Sunday, June 30, 2013

World Hunger is Going Down

My choices are suddenly wrong
I never fit in
I never belong
I've tried to get you to see the way that I'll always be
but you just turn your back on my ideas
on the world that I see
There are people hurting everywhere that need our help it's true
though none of it matters
at least not to you
If I could change the world with just a wish or a seed
there would never be another who'd go without
or be in need
and yet I'm the one who can't afford to pay for a meal
but I want to help change others' lives
because to me it's a big deal
yet constantly you're saying that I should give up and quit
but honestly that's not my style
I can't separate myself from the heart of it
Yes I am a poor soul who's often lost in the crowd
but I feel I am to be a force
a voice for those who can't bring themselves to be loud
I am weak and I'm afraid of the choices yet to come
but I am strong in the belief that I will watch this crisis come undone
Just by wearing a whistle I have inspired many who want to stop the Congolese peoples' fall
but that doesn't matter to you not one bit
maybe not at all
I could give up cosplay, snacks, even give up on breathing air
but you still wouldn't listen
you still wouldn't care
and yet here I stand before begging for just a chance to show
that there are people hurting
some may even be people that you know
If you would just open your heart instead of being stuck inside your ways
then maybe you would try and make a difference
that would help someone in need for many days
Now I've said what I have been trying to say for the years that I've been around
the time to act is now
World Hunger is going down

Saturday, April 13, 2013

Venting

So this is how it's going to be
You don't think it's right so I can't have what I've worked to achieve
You were the one who was pushing me to do what I always wanted
You were the one who set this whole thing into motion
but now my decisions are wrong
Because we have had trouble in the past I didn't want to tell you the truth
Because I knew it was a risk I was scared to do what was already seen as okay
It's not that I'm mad but you don't understand
It's not that I don't see where you're coming from but I think that we'll be fine
You're worried that we won't be able to handle being on our own
that we won't be able to survive because of one little thing that I think will make the whole situation more bearable
Why can't you just listen to me
Why can't you just take a second to let me explain
If you just saw things through my eyes, then maybe you wouldn't be so quick to judge
This isn't your battle anymore
You're going to have to accept it eventually
Why not now?

Saturday, August 18, 2012

The Distance Between

I am a phigment of someone's imagination given life, given breath.
I have a name now, but I didn't back then.
There is a distance in me between who I am and what I am.
I am emotionally distraught.
I am unstable.
I am not able to stand alone.
The distance prevents me from becoming who I want to be.
But the distance doesn't change me.
It is a challenge that must be overcome.
It is something that most will not understand, but that the select few will realize was there all along.
I was a thought, a dream, now I am a reality.
But there will forever be a distance between the real me and the me that everyone else sees.

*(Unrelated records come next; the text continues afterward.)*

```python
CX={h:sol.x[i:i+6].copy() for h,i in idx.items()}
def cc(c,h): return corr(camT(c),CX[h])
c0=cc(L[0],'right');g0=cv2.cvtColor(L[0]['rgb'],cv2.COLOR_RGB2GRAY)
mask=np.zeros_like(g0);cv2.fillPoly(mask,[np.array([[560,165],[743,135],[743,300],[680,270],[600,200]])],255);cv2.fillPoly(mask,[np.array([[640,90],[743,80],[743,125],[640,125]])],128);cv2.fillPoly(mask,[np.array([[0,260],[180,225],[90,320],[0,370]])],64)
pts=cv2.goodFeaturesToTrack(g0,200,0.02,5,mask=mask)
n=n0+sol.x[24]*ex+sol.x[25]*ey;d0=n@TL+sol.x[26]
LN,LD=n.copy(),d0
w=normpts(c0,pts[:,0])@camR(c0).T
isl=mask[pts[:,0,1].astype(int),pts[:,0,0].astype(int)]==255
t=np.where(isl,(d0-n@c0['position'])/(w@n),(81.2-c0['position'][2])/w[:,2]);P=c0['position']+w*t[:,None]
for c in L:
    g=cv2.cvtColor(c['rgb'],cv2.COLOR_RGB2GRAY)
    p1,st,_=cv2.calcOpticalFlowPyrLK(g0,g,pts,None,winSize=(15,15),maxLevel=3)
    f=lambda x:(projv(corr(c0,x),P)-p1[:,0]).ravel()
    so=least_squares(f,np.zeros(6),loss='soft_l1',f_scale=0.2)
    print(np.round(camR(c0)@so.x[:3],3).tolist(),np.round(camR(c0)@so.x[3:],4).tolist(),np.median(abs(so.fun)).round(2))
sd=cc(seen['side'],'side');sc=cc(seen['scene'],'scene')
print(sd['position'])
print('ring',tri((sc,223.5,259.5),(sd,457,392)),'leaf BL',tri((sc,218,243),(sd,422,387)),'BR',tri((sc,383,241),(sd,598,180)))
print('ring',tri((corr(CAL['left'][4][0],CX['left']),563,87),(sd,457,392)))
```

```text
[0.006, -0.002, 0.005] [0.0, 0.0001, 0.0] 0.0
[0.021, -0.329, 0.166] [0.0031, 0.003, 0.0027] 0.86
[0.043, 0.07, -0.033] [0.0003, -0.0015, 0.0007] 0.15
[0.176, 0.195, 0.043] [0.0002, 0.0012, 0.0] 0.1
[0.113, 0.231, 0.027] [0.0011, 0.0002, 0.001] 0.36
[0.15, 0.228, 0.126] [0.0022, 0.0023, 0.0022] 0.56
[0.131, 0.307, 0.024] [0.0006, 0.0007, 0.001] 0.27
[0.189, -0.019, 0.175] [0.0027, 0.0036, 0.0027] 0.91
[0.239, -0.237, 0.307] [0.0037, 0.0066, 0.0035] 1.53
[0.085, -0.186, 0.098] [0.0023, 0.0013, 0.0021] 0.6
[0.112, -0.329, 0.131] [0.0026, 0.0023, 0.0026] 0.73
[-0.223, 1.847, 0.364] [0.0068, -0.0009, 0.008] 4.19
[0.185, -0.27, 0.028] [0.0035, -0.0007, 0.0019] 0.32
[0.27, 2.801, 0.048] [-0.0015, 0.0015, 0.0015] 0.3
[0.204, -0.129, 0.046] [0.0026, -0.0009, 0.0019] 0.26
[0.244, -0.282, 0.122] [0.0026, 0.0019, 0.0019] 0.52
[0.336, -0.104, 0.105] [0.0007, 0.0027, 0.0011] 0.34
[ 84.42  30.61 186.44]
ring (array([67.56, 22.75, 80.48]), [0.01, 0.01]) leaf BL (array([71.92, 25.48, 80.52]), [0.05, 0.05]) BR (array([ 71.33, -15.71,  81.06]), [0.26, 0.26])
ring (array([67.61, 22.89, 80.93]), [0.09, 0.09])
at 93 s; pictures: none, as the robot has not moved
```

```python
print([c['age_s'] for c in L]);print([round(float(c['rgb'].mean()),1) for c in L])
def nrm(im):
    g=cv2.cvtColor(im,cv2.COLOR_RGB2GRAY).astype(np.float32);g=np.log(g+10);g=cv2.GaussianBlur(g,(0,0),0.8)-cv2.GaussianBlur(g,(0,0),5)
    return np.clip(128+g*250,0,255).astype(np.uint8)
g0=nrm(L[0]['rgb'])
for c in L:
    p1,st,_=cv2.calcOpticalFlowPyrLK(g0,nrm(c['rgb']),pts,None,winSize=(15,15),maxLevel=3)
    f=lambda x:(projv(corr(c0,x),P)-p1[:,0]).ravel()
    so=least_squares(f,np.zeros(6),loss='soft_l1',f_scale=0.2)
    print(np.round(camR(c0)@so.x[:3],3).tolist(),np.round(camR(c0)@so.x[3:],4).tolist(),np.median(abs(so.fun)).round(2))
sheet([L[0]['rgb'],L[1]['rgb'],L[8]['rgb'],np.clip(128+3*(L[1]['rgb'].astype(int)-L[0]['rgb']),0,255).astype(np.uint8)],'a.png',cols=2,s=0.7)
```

It's been a Long Time Coming

Alright, so I remember last year saying that I was going to update this a lot more and I realize that I haven't but I've been super busy with life. That's not the point though and you should know that I am going to post from now on. I just have to remember to do so.

Are you all still following me?
Are you even still out there?

Saturday, July 9, 2011

Wow, I've been gone a while...This blog needs some updating.

I can't say that I know exactly why I stopped posting. It could be that I lost track of time, or that the days began to run together, or that my family, (those that reside in the house which I currently live in), just got bigger, like eight people now live here bigger. I've tried posting, but the inspiration just wasn't there, that was until today when I read the most amazing thing in my life, posted by one of my best friends who has become my sister.
I'll be updating the blog frequently from now on, even though I technically only have three people who even care what's written here. *tears* However, those people...you've held onto this for a while and I must appologize that I haven't written when I have so much to say. Look for more posts to come soon and remember...just because I don't post right away, doesn't mean that I don't care.
As always thanks for believing in me.

Tuesday, March 1, 2011

Sorry, I just disappeared.

My mind lately is like a jumbled mess, full of paths and roads that make no sense and lead nowhere. I'm not sure exactly where to go or what to do, which path leads where and what one I should follow so I am uterly confused.

No doubt that it's been a while since I've posted on this blog. I mean, it's been a few days at the most since the last post, but can you tell the jump between that one and the one before it? It's not because I don't have time, because I do, but because everything is so busy now and I'm constantly forgetting that people have a right to know what's going on too.

You're not mad at me right? For not posting, for forgetting about our world that we've created here?

Thursday, February 24, 2011

Rebellion

Human right dictates that we are free, that the government does not get to decide who we are, yet day by day our rights are encroached upon. The government believes that it owns it's people, that they belong to it and it al one and that they can take away from those people, take away their creativity, take away their control, their freedom. Someone needs to stop it. Someone needs to start a rebellion.